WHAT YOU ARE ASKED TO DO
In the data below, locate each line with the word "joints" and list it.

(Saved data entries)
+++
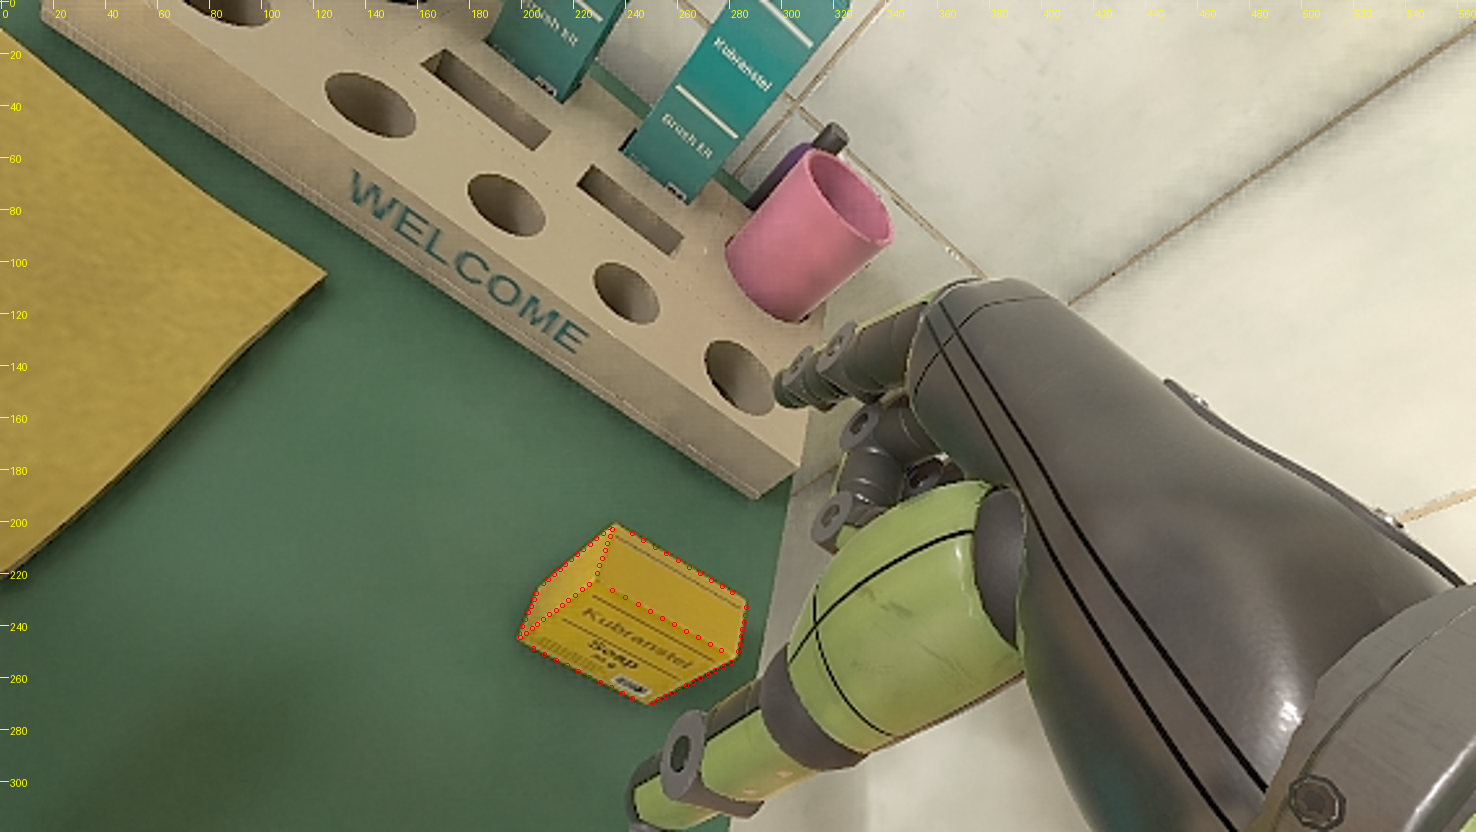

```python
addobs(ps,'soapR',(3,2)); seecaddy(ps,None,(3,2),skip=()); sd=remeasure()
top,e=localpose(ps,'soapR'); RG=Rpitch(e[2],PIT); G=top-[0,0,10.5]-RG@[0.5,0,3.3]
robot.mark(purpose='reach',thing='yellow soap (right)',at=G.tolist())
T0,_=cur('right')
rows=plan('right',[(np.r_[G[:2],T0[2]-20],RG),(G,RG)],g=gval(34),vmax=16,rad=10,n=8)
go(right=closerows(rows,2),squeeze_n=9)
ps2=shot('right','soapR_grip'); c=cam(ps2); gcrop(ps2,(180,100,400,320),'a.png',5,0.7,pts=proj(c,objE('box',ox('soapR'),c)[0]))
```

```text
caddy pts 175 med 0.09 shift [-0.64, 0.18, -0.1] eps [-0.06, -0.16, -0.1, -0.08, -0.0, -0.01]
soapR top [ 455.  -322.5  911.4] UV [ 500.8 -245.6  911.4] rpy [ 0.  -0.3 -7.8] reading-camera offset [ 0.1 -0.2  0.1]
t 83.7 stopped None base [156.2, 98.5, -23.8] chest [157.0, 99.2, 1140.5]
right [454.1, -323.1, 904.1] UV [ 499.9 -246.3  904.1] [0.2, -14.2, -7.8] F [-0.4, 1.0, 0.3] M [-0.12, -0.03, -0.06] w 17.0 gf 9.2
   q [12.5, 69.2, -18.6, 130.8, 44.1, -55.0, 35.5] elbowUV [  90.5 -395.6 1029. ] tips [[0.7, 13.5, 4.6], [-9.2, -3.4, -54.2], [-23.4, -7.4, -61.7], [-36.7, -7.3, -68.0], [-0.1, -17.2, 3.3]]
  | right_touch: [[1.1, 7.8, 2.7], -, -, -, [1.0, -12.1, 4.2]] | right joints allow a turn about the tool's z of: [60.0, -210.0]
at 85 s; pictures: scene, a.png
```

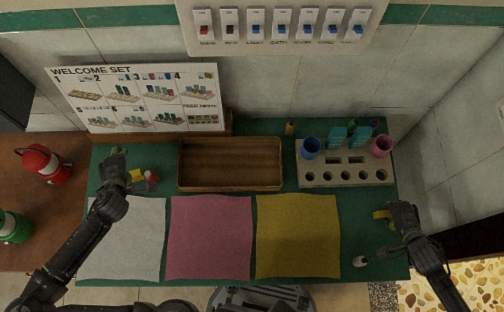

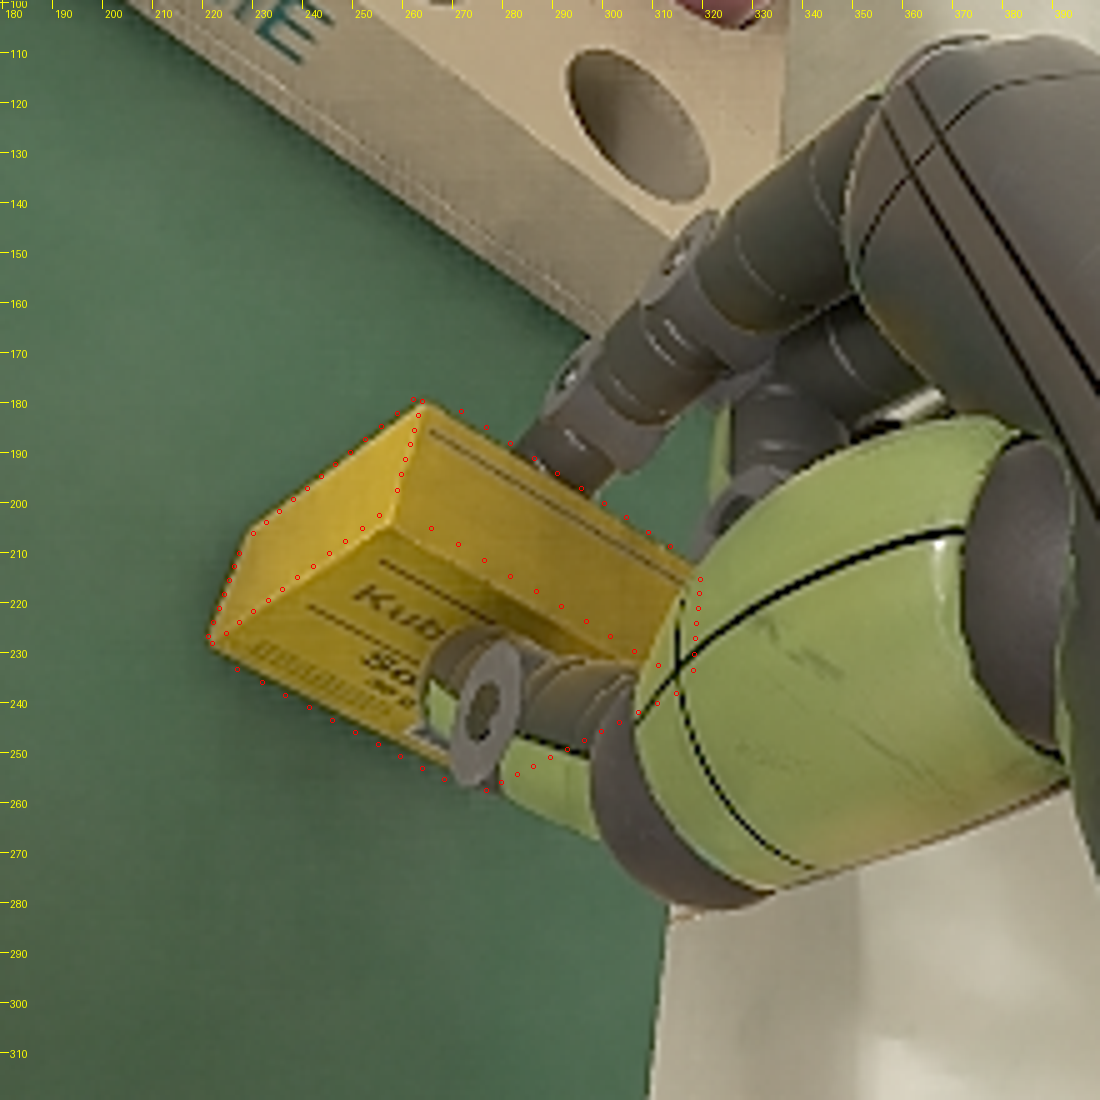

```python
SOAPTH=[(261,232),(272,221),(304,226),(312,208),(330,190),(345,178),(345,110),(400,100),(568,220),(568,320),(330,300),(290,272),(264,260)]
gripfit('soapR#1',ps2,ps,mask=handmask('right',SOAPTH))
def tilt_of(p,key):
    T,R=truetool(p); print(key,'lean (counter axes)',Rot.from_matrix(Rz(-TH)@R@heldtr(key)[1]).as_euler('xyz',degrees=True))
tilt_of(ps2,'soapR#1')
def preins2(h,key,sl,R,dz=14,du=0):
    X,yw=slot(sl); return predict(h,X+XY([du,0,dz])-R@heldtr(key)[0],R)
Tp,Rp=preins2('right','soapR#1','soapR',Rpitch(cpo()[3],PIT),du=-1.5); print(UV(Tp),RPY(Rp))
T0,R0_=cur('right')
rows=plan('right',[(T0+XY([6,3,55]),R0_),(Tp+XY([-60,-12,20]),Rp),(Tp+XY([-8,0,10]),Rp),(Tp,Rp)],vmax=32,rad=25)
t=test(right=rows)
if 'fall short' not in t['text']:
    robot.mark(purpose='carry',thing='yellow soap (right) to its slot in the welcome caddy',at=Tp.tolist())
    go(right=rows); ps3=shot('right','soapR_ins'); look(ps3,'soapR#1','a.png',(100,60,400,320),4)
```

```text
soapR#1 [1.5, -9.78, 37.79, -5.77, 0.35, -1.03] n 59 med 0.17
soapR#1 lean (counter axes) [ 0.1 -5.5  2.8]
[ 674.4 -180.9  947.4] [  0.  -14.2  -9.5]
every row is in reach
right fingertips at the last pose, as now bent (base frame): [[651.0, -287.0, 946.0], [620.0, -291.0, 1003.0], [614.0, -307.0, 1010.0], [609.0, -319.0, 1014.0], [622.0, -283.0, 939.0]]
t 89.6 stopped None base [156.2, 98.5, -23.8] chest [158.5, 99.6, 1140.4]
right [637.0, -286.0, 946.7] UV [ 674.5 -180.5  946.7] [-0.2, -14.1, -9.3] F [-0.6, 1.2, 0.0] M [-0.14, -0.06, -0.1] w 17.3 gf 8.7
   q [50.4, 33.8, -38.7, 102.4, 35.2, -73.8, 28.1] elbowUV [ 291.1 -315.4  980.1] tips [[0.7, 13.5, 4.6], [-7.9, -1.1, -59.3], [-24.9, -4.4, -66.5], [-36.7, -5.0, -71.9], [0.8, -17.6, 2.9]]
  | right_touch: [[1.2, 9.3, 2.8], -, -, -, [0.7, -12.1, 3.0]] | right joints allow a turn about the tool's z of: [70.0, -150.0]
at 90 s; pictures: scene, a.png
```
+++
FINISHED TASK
  | right_touch: [[1.1, 7.8, 2.7], -, -, -, [1.0, -12.1, 4.2]] | right joints allow a turn about the tool's z of: [60.0, -210.0]
  | right_touch: [[1.2, 9.3, 2.8], -, -, -, [0.7, -12.1, 3.0]] | right joints allow a turn about the tool's z of: [70.0, -150.0]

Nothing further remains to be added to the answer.